"Even when I am old and gray, do not forsake me, my God, till I declare your power to the next generation, your mighty acts to all who are to come." - Psalm 71:18
This past weekend, we took a very last-minute road trip to New Jersey for the funeral of Steve's grandfather, Kristian. It was a rough trip, lets be real. We drove straight through for 24 hours, spent less than 48 hours actually in New Jersey hugging family and doing various funeral tasks and attending services, and then drove 23 hours home. Exhausting, a little cranky, and my van smells like a locker room.
HOWEVER. I was so blessed to be able to witness the honoring of this man. I had only met him twice - he came out for our wedding, and only months later, we visited out east and he had the first of 12 strokes during that trip. We never saw him again. Steve has a few vivid childhood memories of him, playing checkers, helping him put a roof on a garage - he wasn't an overly engaging grandfather sort, but according to Steve it was evident that he enjoyed their presence.
So what was the big deal, a relative stranger passing? Story after story was shared about the faith of this man (and his wife). He and his wife were selfless and sacrificial givers, living out their love for their Lord in a way that led others to Him. People are in Heaven greeting him because of his willingness to love when it wasn't socially acceptable and his eagerness to share his Jesus with others. This man died with great-grandchildren who are now being taught about Jesus because of the legacy that he began for his family. Four generations!
It moved me to tears. I was NOT raised that way, I do not come from that same legacy - but how powerful, how truly amazing is to see this being lived out. My husband is so blessed to have this faith legacy on both sides! And on our road trip home, I honestly just kept thinking, "poop! I am messing this up!". This legacy business has not been a priority in my home. We are so concerned with surviving the precious stages of the terrific 3s and fabulous 4s that all I want to do is nap, yell or cry some days! Where in me are they seeing that ALL THAT MATTERS in my life is my Jesus?

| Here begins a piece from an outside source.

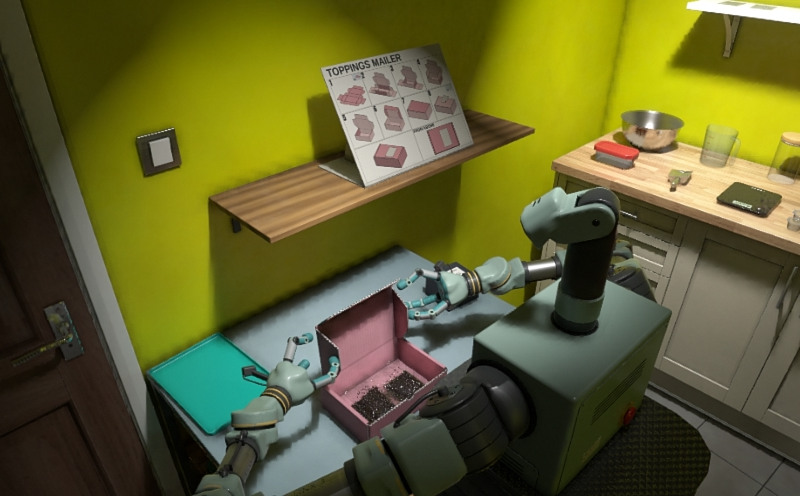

They told us this weekend that as Kris continued to deteriorate with each stroke, his measurement was always the Lord's Prayer - if he started to feel funny, he would start to recite the prayer and if he could get through it, he knew he was fine, but oh, how frustrated he got when he could not recite the whole prayer! And I think - goodness, what is my measurement? I am pretty certain that my knee-jerk reaction right now would not be similar. When I hear about people having strokes, my thoughts are always - oh, but not being able to move half of my body? Or not being able to speak clearly? But his thoughts were whether or not he could recite the Lord's Prayer. Uff.

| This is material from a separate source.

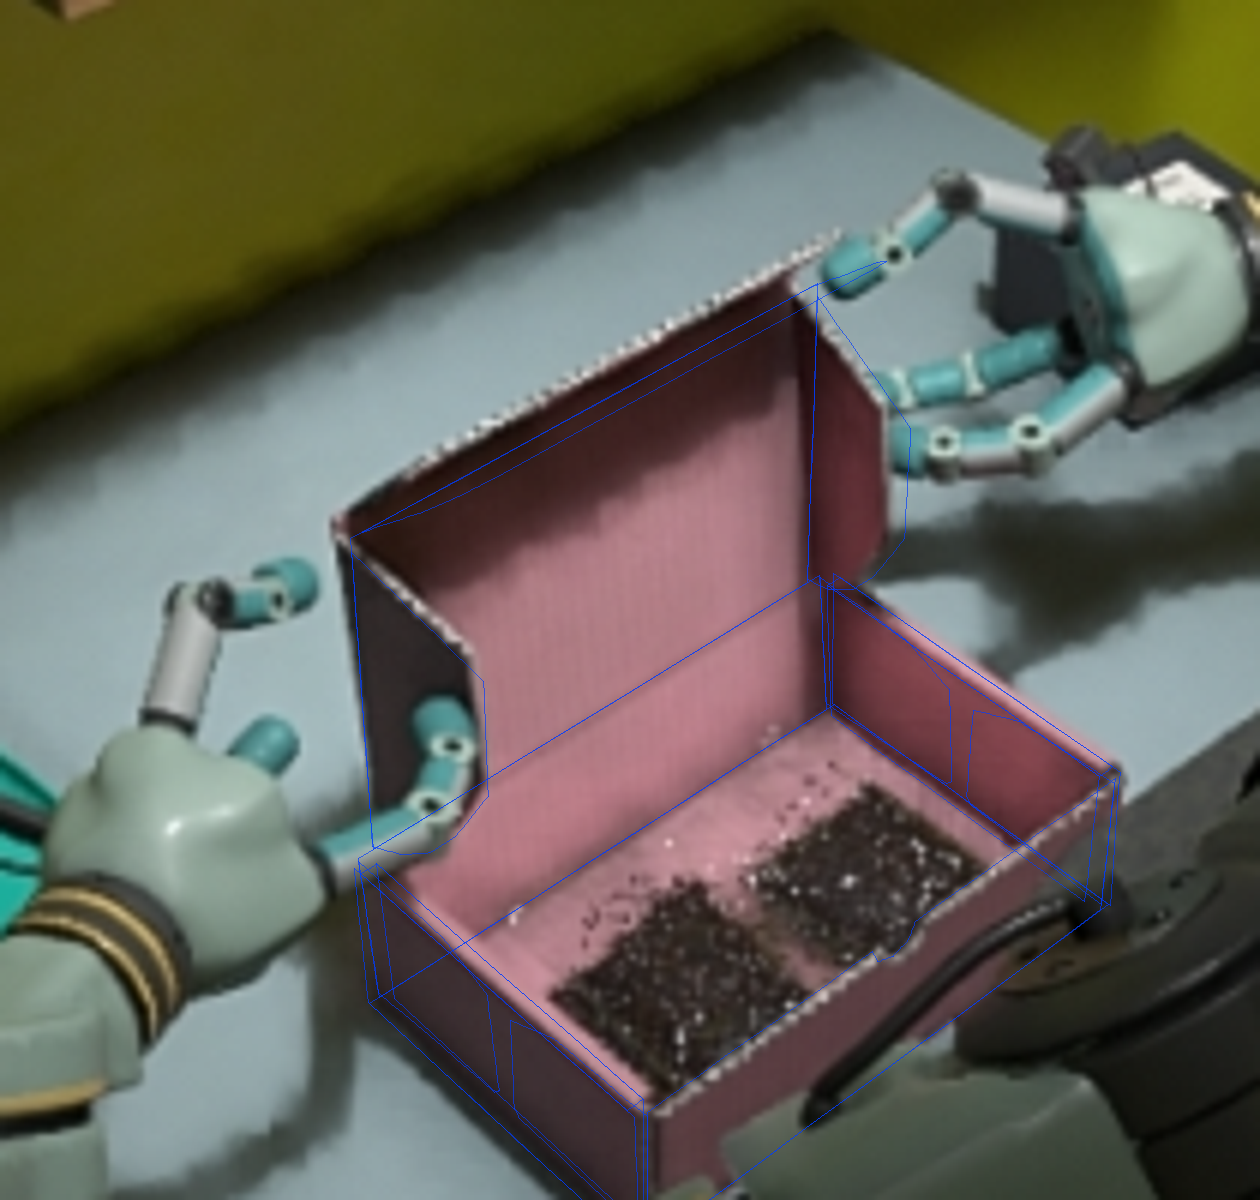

Eleanor (his wife) stood up during one service and with complete confidence was able to tell us that her husband was rejoicing. And that she had her Lord to see her through. Faith that could move mountains. She talked about how they did devotions together. How they always said I love you. How confident she was in Heaven. And how proud she was to have 5 children who now shared her faith - and 17 grandchildren, and 8 great-grandchildren… This is the story I want to tell.

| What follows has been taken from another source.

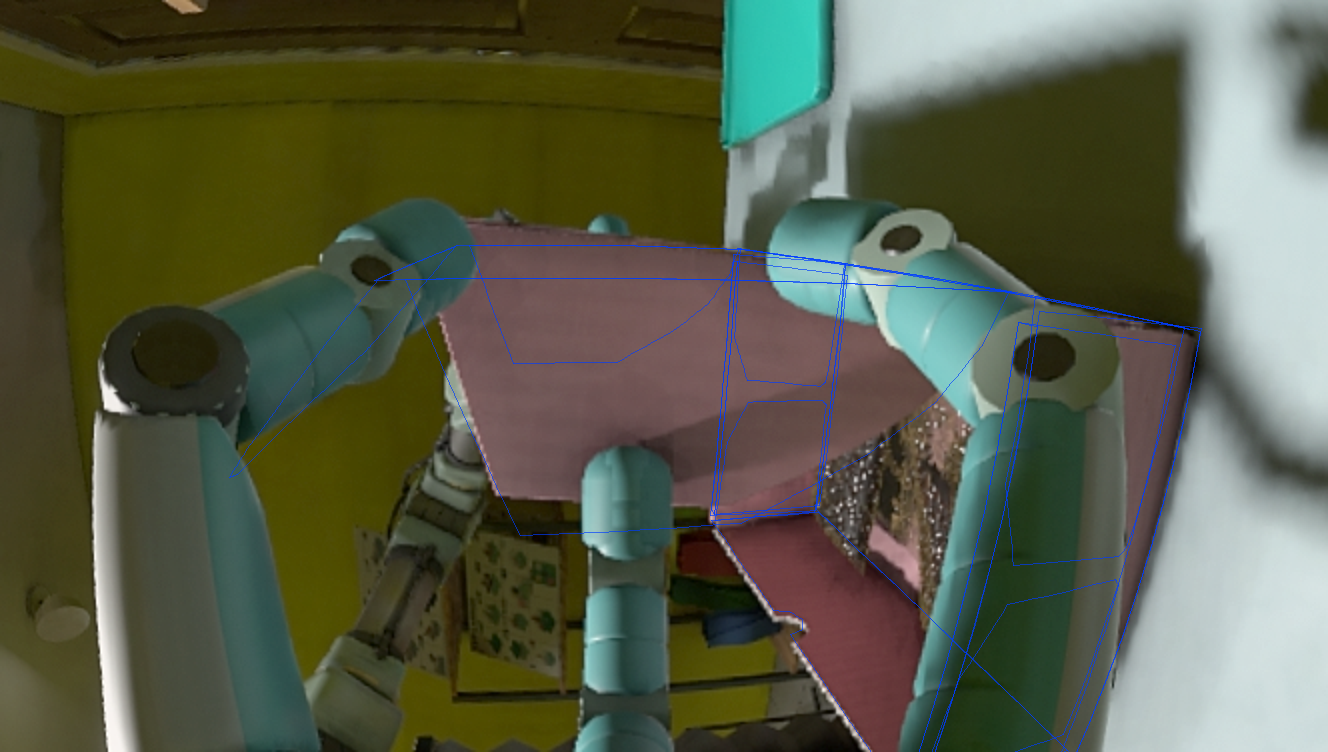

At the end of the day, I want to be able to say that I lived my life for this reason - to love him and share that love with others. That ALL THAT MATTERED to me was Jesus. That someone else might be in Heaven because I was able to point them to Jesus. That the legacy of my family might look differently starting with my generation. I want to heed the words of the Bible (and it is repeated dozens of times in different phrasings!) to pass the teachings/commands/stories/praises on to my children and to their children and to their children.
At the end of the day, it makes no eternal difference if I spent my day doing laundry and got them to clean their rooms but did not show them Jesus. Oh, Tami. Let go of the things that do not matter.